Reply to Objection 1: Pride [superbia] may be understood in two ways. First, as overpassing [supergreditur] the rule of reason, and in this sense we say that it is a sin. Secondly, it may simply denominate "super-abundance"; in which sense any super-abundant thing may be called pride: and it is thus that God promises pride as significant of super-abundant good. Hence a gloss of Jerome on the same passage (Is. 61:6) says that "there is a good and an evil pride"; or "a sinful pride which God resists, and a pride that denotes the glory which He bestows."
It may also be replied that pride there signifies abundance of those things in which men may take pride.
Reply to Objection 2: Reason has the direction of those things for which man has a natural appetite; so that if the appetite wander from the rule of reason, whether by excess or by default, it will be sinful, as is the case with the appetite for food which man desires naturally. Now pride is the appetite for excellence in excess of right reason.

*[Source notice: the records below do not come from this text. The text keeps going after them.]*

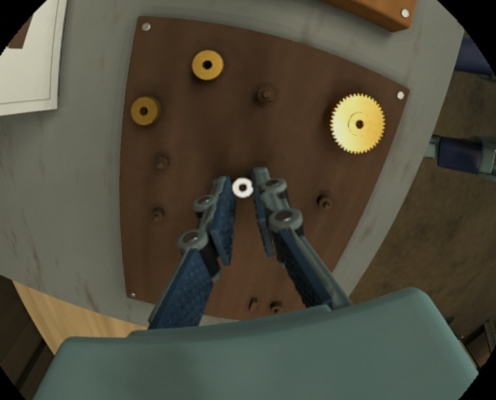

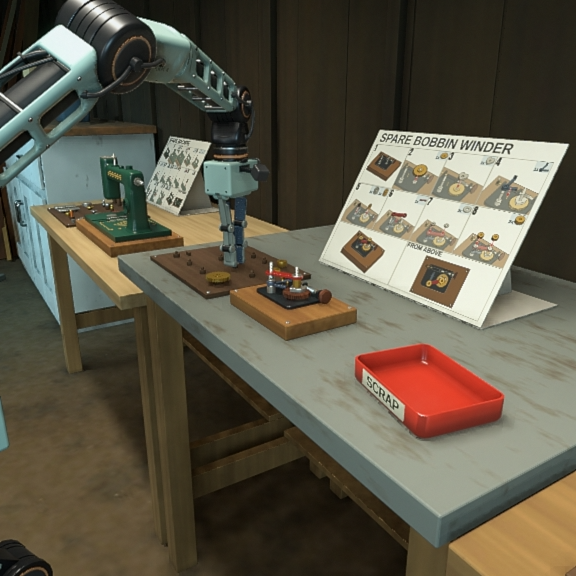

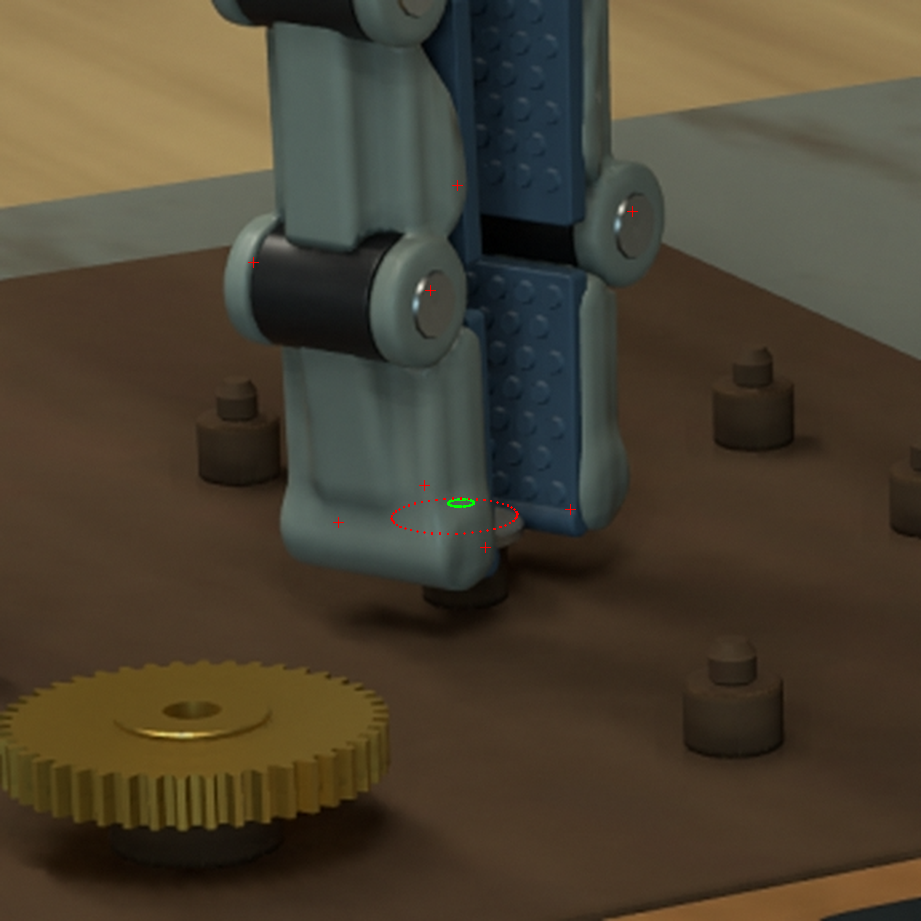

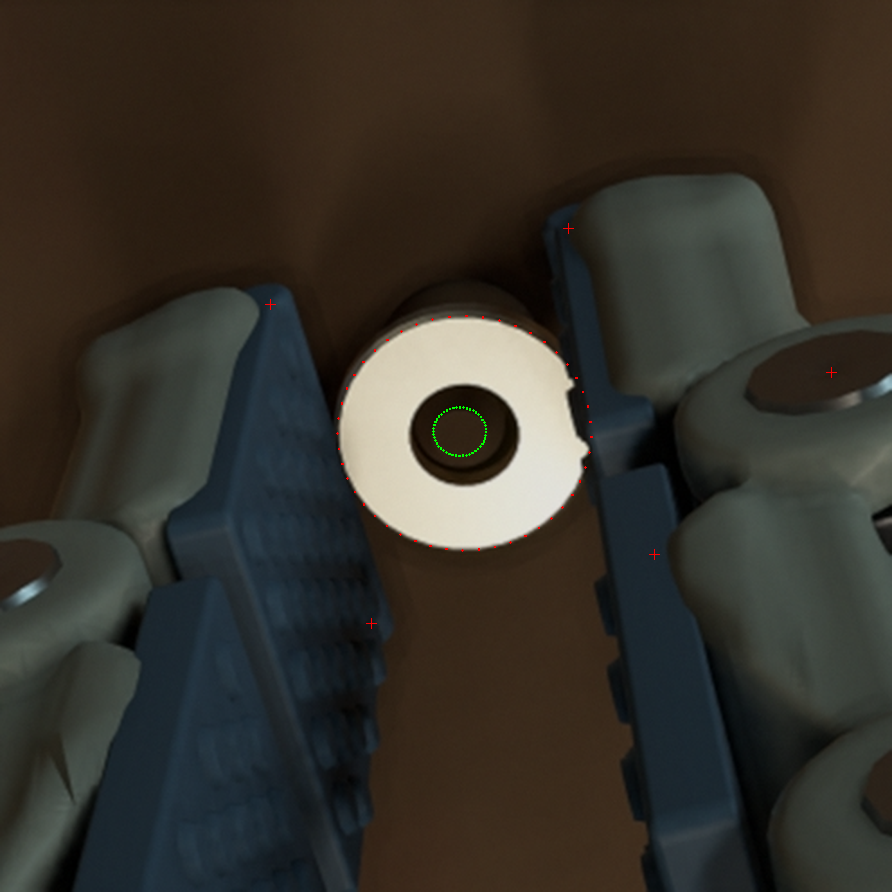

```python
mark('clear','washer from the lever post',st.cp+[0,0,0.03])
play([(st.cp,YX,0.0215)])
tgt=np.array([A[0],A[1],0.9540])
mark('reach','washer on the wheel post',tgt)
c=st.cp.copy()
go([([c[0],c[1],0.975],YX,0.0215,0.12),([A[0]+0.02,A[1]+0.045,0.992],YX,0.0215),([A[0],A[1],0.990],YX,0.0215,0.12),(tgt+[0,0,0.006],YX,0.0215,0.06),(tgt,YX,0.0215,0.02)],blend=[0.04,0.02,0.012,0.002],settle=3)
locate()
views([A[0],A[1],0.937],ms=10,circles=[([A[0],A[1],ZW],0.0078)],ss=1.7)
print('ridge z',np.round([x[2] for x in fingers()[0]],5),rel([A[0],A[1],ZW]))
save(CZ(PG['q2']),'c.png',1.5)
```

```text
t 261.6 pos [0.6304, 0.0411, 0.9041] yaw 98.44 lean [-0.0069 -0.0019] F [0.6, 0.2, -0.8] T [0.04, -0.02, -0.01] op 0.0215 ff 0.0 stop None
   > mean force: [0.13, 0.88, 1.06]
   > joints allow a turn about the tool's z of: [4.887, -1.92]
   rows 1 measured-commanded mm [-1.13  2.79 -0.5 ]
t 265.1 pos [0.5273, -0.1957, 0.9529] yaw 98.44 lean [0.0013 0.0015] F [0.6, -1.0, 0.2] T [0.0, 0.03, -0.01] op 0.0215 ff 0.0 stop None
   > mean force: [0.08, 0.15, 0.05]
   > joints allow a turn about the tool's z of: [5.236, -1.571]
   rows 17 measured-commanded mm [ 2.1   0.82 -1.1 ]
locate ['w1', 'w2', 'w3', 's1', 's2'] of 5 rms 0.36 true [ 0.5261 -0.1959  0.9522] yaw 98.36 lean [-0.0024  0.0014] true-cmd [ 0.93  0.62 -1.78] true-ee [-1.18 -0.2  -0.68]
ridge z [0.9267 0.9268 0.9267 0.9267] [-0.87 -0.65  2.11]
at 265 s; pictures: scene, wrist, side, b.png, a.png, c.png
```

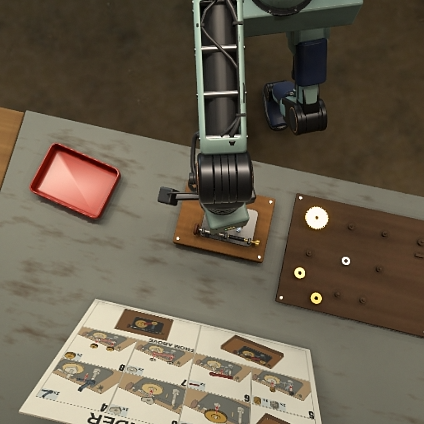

Wherefore Augustine says (De Civ. Dei xiv, 13) that pride is the "desire for inordinate exaltation": and hence it is that, as he asserts (De Civ. Dei xiv, 13; xix, 12), "pride imitates God inordinately: for it hath equality of fellowship under Him, and wishes to usurp Hi. dominion over our fellow-creatures."
Reply to Objection 3: Pride is directly opposed to the virtue of humility, which, in a way, is concerned about the same matter as magnanimity, as stated above (Q[161], A[1], ad 3). Hence the vice opposed to pride by default is akin to the vice of pusillanimity, which is opposed by default to magnanimity. For just as it belongs to magnanimity to urge the mind to great things against despair, so it belongs to humility to withdraw the mind from the inordinate desire of great things against presumption. Now pusillanimity, if we take it for a deficiency in pursuing great things, is properly opposed to magnanimity by default; but if we take it for the mind's attachment to things beneath what is becoming to a man, it is opposed to humility by default; since each proceeds from a smallness of mind. In the same way, on the other hand, pride may be opposed by excess, both to magnanimity and humility, from different points of view: to humility, inasmuch as it scorns subjection, to magnanimity, inasmuch as it tends to great things inordinately. Since, however, pride implies a certain elation, it is more directly opposed to humility, even as pusillanimity, which denotes littleness of soul in tending towards great things, is more directly opposed to magnanimity.